Lecture Abstract:
The advent of the Islamic State of Iraq and Syria (ISIS) caught the world by surprise. Its widespread appeal attracting many, mainly young, Muslims to join the cause has evoked widespread concern. At the same time, the nascent caliphate is roundly condemned by many from within the Muslim world and beyond. Violent religious extremism predominates its methodology, even though that is not the full substance of its propagandist appeal.
Extreme behaviours, including violent acts of terrorism, are born of many factors. In the case of religious or religiously motivated actors, one factor is that of the religious ideology that embeds – that is, doctrinally or intellectually undergirds – the justifying narrative and so the extreme behaviours. As an instance of an extreme religious ideology, in this case Islamic, the analysis and critical understanding of the ideology of ISIS is necessary for the purposes of understanding its widespread appeal, and then countering it.
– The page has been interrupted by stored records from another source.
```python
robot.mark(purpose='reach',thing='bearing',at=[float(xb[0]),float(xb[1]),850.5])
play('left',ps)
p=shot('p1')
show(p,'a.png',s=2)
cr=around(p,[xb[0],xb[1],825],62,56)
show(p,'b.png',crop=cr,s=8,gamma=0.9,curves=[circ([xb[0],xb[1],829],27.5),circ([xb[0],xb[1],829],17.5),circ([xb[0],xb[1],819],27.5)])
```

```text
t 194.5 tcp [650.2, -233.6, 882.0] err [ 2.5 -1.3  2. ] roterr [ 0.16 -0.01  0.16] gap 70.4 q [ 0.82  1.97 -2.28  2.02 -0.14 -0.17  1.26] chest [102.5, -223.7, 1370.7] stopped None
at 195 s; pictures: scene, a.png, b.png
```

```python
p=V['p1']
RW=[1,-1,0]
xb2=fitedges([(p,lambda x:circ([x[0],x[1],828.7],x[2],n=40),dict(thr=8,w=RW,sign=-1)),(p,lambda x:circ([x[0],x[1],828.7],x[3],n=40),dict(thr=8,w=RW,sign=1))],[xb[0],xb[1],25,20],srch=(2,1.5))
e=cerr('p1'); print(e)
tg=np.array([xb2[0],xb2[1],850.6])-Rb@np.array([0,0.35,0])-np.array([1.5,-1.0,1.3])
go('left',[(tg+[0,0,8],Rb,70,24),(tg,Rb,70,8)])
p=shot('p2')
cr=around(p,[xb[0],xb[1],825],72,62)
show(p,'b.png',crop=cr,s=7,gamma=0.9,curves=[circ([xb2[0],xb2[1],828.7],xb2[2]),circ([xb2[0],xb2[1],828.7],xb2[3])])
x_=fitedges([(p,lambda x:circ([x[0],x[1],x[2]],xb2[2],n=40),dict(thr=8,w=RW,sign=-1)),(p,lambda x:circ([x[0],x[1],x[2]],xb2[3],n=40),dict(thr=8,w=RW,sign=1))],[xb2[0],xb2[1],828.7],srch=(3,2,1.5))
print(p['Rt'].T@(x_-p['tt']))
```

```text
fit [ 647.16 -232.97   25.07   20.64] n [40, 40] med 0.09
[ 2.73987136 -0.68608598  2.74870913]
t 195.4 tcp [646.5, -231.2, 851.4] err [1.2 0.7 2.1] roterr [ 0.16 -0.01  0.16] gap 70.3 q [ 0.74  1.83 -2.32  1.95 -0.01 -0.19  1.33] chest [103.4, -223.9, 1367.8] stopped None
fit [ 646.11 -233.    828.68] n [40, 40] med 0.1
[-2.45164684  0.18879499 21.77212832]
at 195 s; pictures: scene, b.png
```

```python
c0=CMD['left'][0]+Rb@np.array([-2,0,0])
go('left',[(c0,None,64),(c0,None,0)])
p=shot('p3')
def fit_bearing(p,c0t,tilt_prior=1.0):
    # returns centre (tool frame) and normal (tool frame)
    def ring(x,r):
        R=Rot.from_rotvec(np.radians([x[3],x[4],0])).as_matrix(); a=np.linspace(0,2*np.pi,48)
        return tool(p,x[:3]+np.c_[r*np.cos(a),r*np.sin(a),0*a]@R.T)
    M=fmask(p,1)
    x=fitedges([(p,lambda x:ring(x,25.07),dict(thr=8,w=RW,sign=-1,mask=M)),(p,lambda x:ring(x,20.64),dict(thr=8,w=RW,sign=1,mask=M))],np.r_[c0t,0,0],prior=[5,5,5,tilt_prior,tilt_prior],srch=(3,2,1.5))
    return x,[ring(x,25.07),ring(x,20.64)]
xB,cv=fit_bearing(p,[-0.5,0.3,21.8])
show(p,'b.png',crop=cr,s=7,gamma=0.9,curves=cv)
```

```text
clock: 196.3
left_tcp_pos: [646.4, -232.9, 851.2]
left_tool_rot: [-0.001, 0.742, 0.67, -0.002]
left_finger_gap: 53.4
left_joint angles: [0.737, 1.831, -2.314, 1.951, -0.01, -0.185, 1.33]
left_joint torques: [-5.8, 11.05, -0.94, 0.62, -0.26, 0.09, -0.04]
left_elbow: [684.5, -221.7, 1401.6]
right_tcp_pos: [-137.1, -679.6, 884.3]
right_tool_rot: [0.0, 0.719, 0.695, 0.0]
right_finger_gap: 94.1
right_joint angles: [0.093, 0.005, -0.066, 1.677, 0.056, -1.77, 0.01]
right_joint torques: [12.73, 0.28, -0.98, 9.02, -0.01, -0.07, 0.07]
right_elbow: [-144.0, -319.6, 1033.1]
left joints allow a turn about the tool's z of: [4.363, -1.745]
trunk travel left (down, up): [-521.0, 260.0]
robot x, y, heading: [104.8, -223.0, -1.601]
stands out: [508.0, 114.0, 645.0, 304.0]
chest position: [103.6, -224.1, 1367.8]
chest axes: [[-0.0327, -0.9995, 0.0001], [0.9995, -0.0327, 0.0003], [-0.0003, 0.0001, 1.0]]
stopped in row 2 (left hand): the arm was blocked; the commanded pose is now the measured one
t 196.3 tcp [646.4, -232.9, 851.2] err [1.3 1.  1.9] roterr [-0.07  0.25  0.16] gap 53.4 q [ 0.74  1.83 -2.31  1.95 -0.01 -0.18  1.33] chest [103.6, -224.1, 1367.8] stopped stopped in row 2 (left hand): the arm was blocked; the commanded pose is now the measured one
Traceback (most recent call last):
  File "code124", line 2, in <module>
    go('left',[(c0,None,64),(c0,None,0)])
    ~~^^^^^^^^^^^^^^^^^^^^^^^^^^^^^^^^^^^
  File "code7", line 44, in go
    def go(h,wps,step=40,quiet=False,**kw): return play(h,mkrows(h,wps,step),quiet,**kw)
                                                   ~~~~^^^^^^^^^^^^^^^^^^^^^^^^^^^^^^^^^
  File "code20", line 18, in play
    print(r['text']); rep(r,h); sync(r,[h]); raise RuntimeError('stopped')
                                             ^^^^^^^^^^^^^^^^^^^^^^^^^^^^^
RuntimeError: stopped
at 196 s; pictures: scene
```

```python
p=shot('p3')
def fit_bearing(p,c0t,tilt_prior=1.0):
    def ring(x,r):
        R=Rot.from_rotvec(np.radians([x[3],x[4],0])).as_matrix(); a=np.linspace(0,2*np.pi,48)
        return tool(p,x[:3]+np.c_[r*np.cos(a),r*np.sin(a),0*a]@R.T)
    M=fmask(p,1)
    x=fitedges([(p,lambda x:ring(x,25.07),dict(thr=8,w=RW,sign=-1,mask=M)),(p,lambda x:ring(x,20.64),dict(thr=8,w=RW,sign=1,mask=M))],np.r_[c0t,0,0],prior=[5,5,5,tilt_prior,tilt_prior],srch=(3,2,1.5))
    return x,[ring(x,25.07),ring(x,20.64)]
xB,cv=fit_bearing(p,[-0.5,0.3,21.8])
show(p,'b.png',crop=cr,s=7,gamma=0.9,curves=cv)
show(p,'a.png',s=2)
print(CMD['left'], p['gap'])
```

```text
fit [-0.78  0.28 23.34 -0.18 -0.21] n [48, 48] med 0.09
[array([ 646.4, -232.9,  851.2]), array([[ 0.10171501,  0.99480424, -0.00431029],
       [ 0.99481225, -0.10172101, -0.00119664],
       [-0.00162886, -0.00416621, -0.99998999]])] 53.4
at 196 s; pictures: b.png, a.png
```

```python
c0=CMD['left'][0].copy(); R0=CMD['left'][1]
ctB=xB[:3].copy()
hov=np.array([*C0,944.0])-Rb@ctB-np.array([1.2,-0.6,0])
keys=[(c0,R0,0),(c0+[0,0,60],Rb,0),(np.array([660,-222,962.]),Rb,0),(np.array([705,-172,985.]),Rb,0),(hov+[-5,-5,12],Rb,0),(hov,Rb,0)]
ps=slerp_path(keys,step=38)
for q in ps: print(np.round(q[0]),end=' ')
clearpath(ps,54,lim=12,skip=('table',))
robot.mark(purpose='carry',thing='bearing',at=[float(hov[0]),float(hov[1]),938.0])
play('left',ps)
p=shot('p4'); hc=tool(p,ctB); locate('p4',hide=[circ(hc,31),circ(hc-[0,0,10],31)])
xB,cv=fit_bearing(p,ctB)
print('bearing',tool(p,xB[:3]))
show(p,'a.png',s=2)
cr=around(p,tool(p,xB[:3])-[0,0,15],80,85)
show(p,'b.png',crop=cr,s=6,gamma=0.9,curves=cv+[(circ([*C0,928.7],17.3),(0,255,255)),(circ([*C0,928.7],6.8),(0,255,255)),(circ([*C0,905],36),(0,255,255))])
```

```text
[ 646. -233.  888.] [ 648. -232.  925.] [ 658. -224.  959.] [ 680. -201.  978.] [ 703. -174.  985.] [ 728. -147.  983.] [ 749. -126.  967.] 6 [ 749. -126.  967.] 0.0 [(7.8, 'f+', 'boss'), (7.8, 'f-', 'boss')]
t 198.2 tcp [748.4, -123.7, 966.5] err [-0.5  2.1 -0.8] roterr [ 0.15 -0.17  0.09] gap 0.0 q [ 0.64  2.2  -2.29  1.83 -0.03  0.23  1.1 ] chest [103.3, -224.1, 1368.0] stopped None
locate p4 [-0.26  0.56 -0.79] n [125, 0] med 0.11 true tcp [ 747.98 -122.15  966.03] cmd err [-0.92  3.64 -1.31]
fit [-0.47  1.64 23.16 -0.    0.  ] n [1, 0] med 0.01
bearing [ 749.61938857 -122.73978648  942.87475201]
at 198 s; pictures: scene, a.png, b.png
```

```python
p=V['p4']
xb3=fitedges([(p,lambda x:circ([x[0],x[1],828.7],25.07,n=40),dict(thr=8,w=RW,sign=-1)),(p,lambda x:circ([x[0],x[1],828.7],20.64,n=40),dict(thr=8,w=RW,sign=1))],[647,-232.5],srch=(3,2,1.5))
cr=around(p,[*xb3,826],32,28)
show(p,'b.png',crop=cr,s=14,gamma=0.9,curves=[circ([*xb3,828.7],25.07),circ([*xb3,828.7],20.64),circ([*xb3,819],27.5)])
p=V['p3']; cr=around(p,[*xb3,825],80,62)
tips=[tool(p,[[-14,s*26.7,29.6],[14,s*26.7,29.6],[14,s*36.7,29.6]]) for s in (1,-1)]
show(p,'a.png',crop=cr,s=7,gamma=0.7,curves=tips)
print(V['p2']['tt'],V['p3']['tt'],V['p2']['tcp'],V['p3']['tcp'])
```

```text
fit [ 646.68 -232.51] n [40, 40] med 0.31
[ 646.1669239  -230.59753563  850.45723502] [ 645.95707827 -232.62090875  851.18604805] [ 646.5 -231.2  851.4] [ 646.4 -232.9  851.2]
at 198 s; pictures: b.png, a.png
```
In this lecture, Professor Pratt shall engage in a preliminary analysis, based on a perusal of the magazine Dabiq, the principal organ of ISIS propaganda, of the ideological motifs that provide the attraction of ISIS to those who seek to join it, and which demonstrate the attempt at a self-justifying narrative in support of it as a reality, both in fact and in substance.
About the Speaker:
Douglas Pratt is Professor of Religious Studies, School of Social Sciences, University of Waikato, New Zealand and Adjunct Professor (Theology and Interreligious Studies), University of Bern, Switzerland. He is an Associate of the Centre for the Study of Religion and Politics (CSRP) at the University of St Andrews, Scotland, and the New Zealand Associate of the UNESCO Chair in Intercultural and Interreligious Relations – Asia Pacific.
Professor Pratt has lectured and given seminars on Christian-Muslim relations, religious extremism, religious pluralism, and interfaith relations, etc., at the universities of Bern (Switzerland), Heidelberg (Germany), Copenhagen (Denmark), Leiden (the Netherlands); St Andrews and Edinburgh (Scotland), Durham, Birmingham and Oxford (England); Georgetown, Washington DC, South Florida, Utah State, and Claremont, CA (USA); Monash (Australia), and Auckland (New Zealand). He was a Fulbright Scholar at Georgetown University, Washington DC (2010), and Visiting Professor in Systematic and Ecumenical Theology at the University of Bern, Switzerland in 2011. Professor Pratt is currently a Research Team Leader on the University of Birmingham based, UK AHRC funded, Christian-Muslim Relations: A Bibliographical History 1500-1900 (CMR1900) project.
Professor Pratt’s most recent book is Being Open, Being Faithful: The Journey of Interreligious Dialogue (WCC, 2014). Other book publications include The Church and Other Faiths: The World Council of Churches, the Vatican and Interreligious Dialogue, (Peter Lang, 2010) and The Challenge of Islam: Encounters in Interfaith Dialogue (2005) which is to be re-issued by Routledge (2016).
In addition, Professor Pratt is a co-author, with Gary Bouma and Rod Ling, of Religious Diversity in Southeast Asia and the Pacific: National Case Studies (2010) and the editor of Interreligious Engagement and Theological Reflection: Ecumenical Explorations (2014).
Professor Pratt is also a co-editor of a number of recent works, including, with David Cheetham and David Thomas, Understanding Interreligious Relations (2013), and with David Thomas et al, Christian-Muslim Relations. A Bibliographical History Volume 6 (2015) and Christian-Muslim Relations. A Bibliographical History Volume 7 (2015). With Jon Hoover et al, The Character of Christian-Muslim Encounter (2015), and with Virginie Andre Religious Citizenships and Islamophobia (2016). With Angela Berlis, From Encounter to Commitment: Interreligious Experience and Theological Engagement (2015), with Rachel Woodlock Fear of Muslims? International Perspectives on Islamophobia (2016 – forthcoming) and with Andreas Krebs Religious Minorities and Interreligious Relations: Social and Theological Challenges (2016 – forthcoming).